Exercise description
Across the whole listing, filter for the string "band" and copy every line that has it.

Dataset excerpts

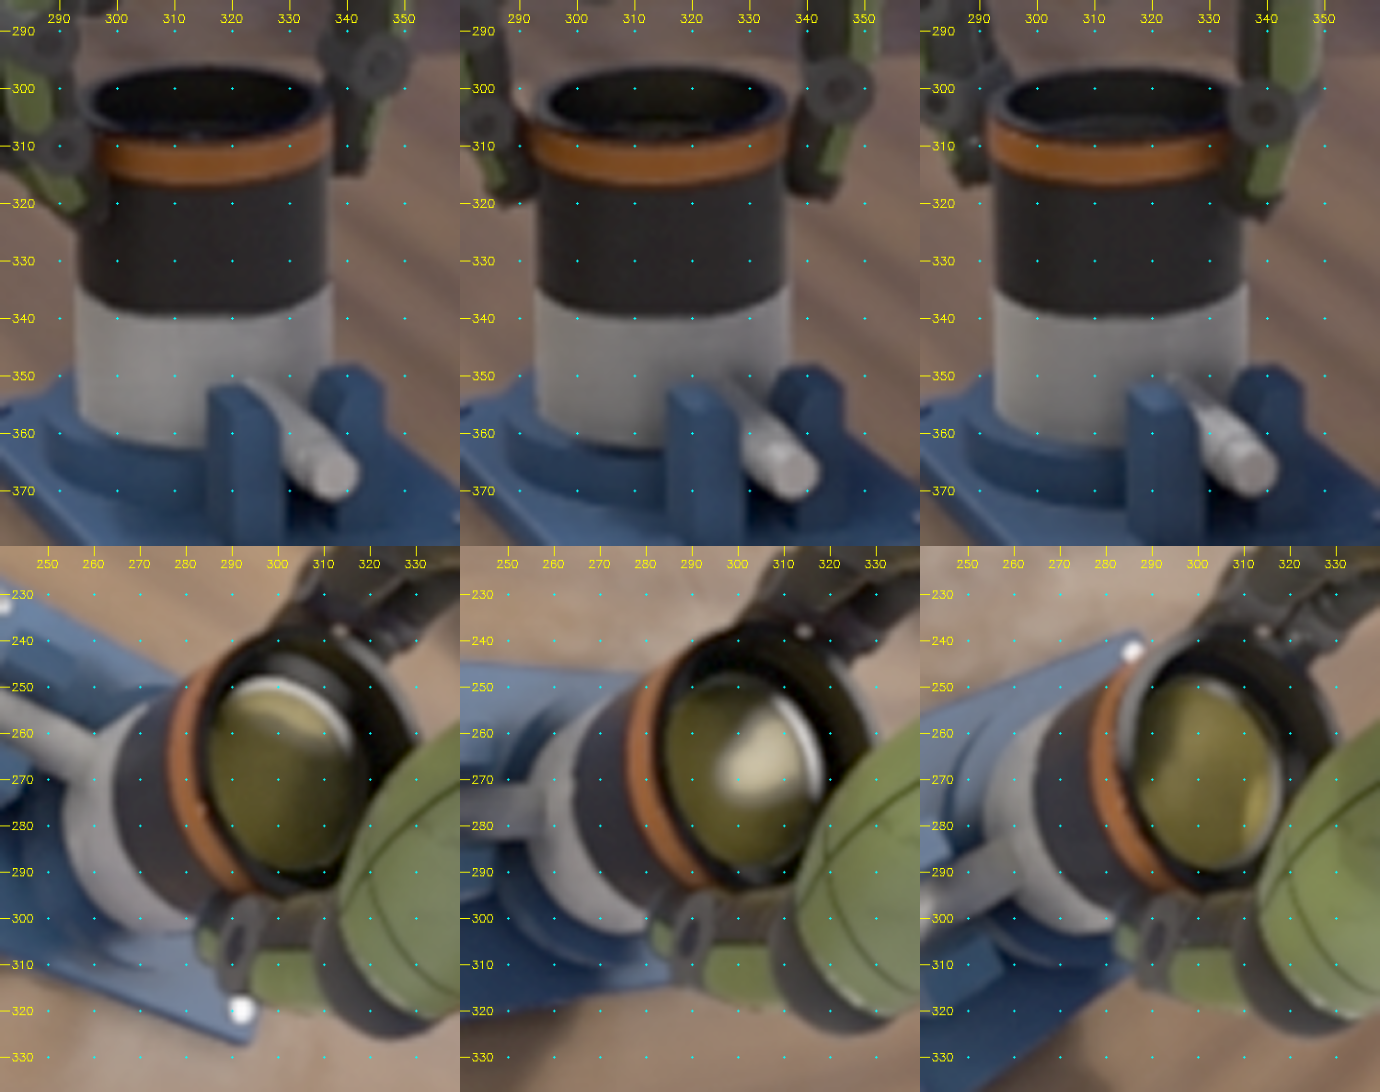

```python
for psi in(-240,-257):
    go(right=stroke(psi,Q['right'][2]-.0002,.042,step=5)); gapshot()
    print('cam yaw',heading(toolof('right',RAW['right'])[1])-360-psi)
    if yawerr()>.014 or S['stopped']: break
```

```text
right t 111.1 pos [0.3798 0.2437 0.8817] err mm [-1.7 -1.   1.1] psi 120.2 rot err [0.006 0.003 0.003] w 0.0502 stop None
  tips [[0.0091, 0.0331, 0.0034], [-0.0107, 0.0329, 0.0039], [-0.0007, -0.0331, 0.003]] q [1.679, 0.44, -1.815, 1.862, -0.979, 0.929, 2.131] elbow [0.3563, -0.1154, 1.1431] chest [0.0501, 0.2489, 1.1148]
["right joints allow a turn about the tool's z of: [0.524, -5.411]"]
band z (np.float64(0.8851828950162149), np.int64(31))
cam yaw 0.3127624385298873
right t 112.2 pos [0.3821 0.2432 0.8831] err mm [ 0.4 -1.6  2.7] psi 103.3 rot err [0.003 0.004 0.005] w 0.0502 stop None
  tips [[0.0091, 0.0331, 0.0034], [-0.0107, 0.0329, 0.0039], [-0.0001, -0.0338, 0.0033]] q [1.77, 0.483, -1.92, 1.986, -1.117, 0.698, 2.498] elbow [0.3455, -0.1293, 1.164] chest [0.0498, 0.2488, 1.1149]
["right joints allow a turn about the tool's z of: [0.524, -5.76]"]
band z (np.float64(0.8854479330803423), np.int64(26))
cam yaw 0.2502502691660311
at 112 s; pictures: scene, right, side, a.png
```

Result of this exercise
band z (np.float64(0.8851828950162149), np.int64(31))
band z (np.float64(0.8854479330803423), np.int64(26))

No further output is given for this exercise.